These are the key concepts you need to understand to accurately answer the question.

Uniform Acceleration
In the world of kinematics, when an object moves along a straight line under constant acceleration, it is said to be undergoing uniform acceleration. This concept is crucial when analyzing the motion of vehicles like cars and motorcycles, as in our exercise here.

When acceleration is uniform, the object's velocity changes at a constant rate. This is due to external forces applied evenly over time, often seen in vehicles that consistently accelerate for increased speed. The motion can be described using the equations of motion, a set of formulas that relate various factors like time, velocity, and acceleration in the object's motion.

  • Uniform acceleration implies that the change in velocity is constant over equal time intervals.
  • In our scenario, the car accelerates at 3.70 m/s², while the motorcycle accelerates at a faster rate of 4.40 m/s², demonstrating uniformity.
  • Both vehicles start from rest, meaning their initial velocity is 0 m/s.
Understanding uniform acceleration allows us to predict how long it takes for one vehicle to surpass another when they start at different positions.
Equations of Motion
Equations of motion play a pivotal role in calculating how objects move through space and time, especially under the influence of uniform acceleration. These equations provide the tools needed to solve complex problems involving motion, like figuring out when and where vehicles will meet or travel a certain distance.

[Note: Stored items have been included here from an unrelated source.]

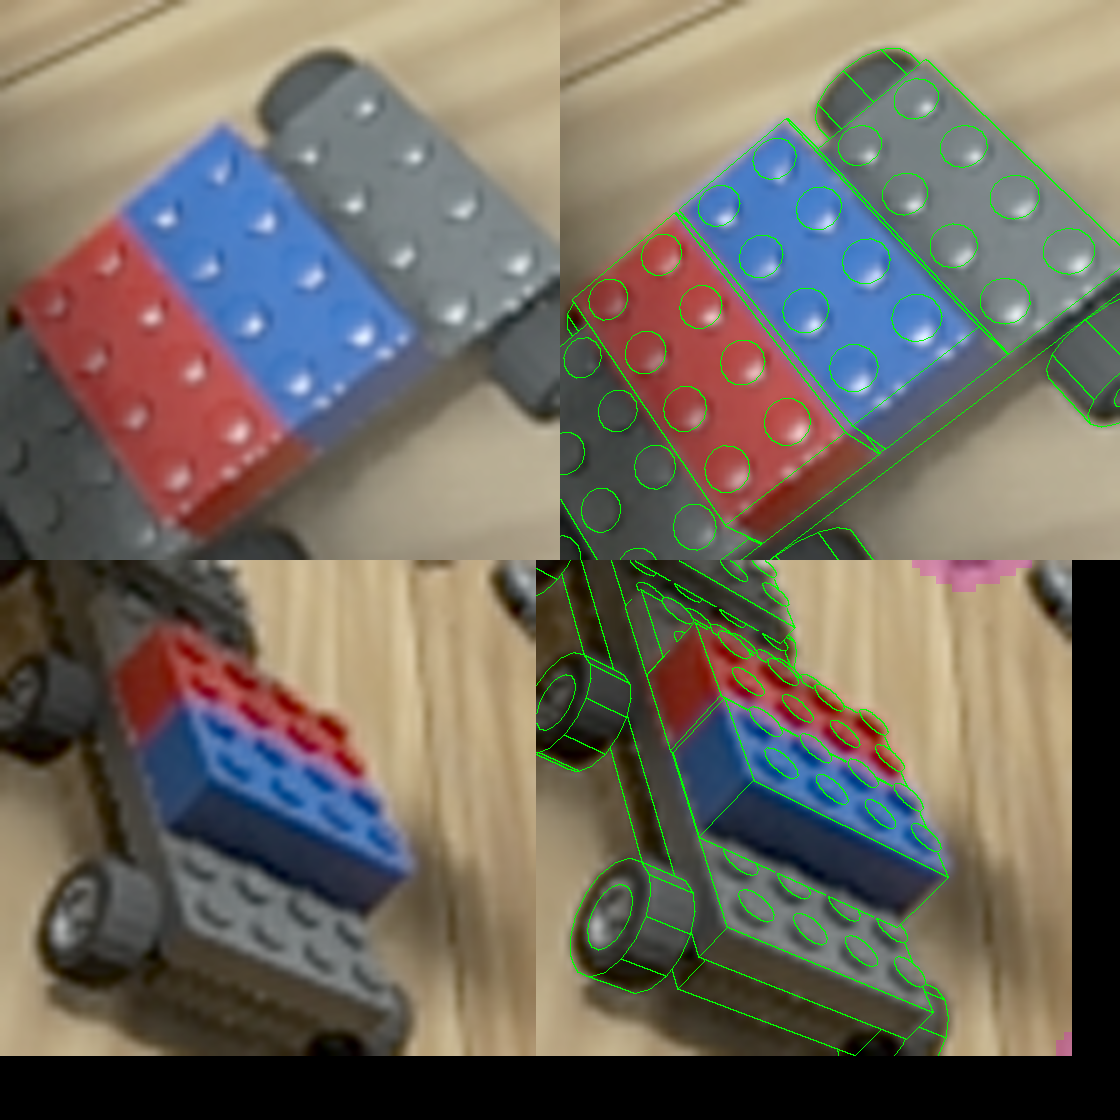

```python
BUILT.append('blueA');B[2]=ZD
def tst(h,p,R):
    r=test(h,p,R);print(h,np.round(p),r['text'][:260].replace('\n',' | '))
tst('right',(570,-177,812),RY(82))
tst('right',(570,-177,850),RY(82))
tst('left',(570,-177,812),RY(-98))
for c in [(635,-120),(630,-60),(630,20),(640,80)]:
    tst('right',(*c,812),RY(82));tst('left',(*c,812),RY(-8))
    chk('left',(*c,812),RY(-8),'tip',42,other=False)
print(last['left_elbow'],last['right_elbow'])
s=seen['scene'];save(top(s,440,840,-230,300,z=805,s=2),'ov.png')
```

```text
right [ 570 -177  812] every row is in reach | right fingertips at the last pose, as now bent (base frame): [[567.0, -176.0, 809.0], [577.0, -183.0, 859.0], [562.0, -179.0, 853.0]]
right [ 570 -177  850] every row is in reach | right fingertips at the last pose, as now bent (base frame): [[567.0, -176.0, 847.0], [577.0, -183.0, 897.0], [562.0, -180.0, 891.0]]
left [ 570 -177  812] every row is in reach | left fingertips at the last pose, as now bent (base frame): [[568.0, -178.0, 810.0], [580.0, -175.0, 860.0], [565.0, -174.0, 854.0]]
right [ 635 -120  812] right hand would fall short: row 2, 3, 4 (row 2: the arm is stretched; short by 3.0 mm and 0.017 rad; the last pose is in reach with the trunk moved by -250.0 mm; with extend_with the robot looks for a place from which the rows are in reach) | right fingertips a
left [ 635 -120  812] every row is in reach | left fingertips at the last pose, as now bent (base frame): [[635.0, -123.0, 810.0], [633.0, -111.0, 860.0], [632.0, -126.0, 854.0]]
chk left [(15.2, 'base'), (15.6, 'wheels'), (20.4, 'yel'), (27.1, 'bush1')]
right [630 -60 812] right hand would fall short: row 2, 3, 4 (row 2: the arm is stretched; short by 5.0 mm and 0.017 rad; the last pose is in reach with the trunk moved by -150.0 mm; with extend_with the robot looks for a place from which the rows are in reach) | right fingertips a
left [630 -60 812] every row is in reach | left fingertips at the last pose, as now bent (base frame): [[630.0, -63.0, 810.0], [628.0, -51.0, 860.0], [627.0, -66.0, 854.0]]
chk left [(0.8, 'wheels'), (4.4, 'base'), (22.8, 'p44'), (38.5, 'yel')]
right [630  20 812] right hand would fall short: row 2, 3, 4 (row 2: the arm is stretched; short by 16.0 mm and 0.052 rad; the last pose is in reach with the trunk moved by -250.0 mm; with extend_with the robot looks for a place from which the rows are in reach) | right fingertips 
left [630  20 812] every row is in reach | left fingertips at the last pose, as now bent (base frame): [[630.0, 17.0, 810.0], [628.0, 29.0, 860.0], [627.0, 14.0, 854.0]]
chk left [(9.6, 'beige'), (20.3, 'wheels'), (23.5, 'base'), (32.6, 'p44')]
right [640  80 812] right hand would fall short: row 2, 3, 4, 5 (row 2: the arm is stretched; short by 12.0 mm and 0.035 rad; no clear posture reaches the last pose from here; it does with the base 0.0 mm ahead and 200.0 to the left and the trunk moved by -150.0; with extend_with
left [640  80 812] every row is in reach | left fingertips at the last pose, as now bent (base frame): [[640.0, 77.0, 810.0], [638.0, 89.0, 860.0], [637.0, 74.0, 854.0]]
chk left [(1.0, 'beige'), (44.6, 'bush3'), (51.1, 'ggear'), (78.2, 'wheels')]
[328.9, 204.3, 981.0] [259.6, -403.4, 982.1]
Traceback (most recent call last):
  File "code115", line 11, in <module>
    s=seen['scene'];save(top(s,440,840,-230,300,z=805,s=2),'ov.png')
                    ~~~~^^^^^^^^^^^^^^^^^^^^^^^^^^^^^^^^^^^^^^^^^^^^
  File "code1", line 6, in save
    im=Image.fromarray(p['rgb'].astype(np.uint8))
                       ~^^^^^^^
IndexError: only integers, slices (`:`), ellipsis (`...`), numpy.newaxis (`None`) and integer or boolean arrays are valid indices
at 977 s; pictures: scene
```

In kinematics, the basic equations of motion include parameters such as initial velocity, final velocity, acceleration, time, and displacement. The second equation of motion is particularly useful when objects start from rest and is given by:

\[s = ut + \frac{1}{2} at^2\]

In our example:

  • The car's displacement is expressed as \( s_c = \frac{1}{2} \times 3.70 \times t^2 \), assuming it starts from rest.
  • The motorcycle, also starting from rest, covers \( s_m = \frac{1}{2} \times 4.40 \times t^2 \).
  • The motorcycle initially lags behind by 25 meters, thus modifying its displacement equation to \( s_m = s_c + 25 \).
Solving this equation helps find the time both vehicles travel before the motorcycle overtakes the car.
Relative Motion
Relative motion is a fundamental concept in physics that describes how the position or velocity of one object is related to another. It's crucial when comparing the motions of two objects moving along the same or different paths.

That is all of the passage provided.